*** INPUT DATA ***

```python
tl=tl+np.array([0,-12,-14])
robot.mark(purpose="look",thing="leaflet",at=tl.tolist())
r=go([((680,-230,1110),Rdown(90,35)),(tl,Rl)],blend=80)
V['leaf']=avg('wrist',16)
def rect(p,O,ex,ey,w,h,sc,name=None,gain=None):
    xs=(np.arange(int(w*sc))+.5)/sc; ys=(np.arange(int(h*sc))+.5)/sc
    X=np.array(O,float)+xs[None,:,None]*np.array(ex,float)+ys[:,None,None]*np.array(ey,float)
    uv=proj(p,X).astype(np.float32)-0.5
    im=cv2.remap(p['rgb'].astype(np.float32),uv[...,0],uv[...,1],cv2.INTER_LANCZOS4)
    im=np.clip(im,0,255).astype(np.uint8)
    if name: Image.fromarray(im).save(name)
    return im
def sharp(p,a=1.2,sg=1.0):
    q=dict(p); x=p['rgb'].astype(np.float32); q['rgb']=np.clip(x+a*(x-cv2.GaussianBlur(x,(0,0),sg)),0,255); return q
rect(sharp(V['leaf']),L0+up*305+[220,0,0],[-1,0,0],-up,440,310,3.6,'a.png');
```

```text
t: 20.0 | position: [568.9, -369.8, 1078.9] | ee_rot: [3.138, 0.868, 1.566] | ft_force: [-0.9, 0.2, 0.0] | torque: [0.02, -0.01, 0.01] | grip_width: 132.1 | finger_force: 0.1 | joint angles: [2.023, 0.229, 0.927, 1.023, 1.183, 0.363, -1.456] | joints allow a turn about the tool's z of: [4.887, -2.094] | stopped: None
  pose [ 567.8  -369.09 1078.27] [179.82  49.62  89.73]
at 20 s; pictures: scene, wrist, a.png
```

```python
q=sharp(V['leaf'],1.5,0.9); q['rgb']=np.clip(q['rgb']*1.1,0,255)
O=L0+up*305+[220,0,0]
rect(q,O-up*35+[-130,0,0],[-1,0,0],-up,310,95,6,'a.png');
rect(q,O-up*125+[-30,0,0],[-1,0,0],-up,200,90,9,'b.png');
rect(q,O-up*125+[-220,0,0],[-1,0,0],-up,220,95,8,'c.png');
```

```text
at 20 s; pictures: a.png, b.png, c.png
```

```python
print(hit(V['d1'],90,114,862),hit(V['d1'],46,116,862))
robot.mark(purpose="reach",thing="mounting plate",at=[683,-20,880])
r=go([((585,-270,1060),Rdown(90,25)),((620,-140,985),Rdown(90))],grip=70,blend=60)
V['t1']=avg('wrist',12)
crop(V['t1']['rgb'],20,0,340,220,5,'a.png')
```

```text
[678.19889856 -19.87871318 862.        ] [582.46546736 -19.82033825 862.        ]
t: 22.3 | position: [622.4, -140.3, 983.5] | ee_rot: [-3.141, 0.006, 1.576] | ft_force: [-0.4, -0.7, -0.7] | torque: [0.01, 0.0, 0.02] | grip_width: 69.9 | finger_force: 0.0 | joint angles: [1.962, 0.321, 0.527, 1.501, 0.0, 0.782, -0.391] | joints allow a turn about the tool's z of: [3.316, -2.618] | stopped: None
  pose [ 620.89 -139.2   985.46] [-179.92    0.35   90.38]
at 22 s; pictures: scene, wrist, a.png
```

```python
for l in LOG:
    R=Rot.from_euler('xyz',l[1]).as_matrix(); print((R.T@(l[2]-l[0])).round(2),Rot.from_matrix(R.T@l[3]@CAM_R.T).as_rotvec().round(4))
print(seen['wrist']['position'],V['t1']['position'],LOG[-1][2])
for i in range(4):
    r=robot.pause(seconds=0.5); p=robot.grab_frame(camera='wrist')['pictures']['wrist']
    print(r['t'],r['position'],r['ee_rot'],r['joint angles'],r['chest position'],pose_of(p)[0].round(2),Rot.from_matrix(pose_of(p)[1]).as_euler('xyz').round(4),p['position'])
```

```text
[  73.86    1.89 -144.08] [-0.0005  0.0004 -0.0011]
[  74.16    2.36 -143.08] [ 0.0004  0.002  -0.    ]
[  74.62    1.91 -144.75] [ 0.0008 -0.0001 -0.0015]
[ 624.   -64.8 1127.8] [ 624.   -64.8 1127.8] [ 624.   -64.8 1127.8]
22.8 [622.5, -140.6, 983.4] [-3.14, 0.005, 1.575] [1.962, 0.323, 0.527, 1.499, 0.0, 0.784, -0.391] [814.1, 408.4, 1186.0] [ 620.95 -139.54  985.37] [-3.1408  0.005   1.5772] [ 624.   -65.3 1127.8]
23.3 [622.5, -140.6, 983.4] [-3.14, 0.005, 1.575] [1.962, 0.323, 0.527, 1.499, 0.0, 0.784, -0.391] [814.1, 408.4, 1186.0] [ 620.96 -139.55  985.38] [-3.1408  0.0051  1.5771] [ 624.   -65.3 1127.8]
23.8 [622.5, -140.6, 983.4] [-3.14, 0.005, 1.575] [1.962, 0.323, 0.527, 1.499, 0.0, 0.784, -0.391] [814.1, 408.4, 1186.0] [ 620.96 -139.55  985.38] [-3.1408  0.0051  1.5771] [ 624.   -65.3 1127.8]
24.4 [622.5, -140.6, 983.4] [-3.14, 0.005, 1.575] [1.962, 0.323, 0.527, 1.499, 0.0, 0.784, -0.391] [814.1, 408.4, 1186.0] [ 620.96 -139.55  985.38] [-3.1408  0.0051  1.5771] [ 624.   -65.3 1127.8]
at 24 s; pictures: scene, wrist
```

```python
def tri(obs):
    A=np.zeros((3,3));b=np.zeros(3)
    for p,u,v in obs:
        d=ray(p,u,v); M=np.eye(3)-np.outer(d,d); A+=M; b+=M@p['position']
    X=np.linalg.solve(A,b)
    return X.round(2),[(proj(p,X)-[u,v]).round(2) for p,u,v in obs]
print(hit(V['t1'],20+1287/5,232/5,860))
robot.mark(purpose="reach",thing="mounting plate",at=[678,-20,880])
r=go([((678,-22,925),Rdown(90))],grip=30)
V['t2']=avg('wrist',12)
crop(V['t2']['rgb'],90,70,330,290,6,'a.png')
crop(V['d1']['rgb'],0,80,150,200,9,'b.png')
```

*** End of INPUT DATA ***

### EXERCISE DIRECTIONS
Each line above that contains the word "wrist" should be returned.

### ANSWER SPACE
V['leaf']=avg('wrist',16)
at 20 s; pictures: scene, wrist, a.png
V['t1']=avg('wrist',12)
at 22 s; pictures: scene, wrist, a.png
print(seen['wrist']['position'],V['t1']['position'],LOG[-1][2])
    r=robot.pause(seconds=0.5); p=robot.grab_frame(camera='wrist')['pictures']['wrist']
at 24 s; pictures: scene, wrist
V['t2']=avg('wrist',12)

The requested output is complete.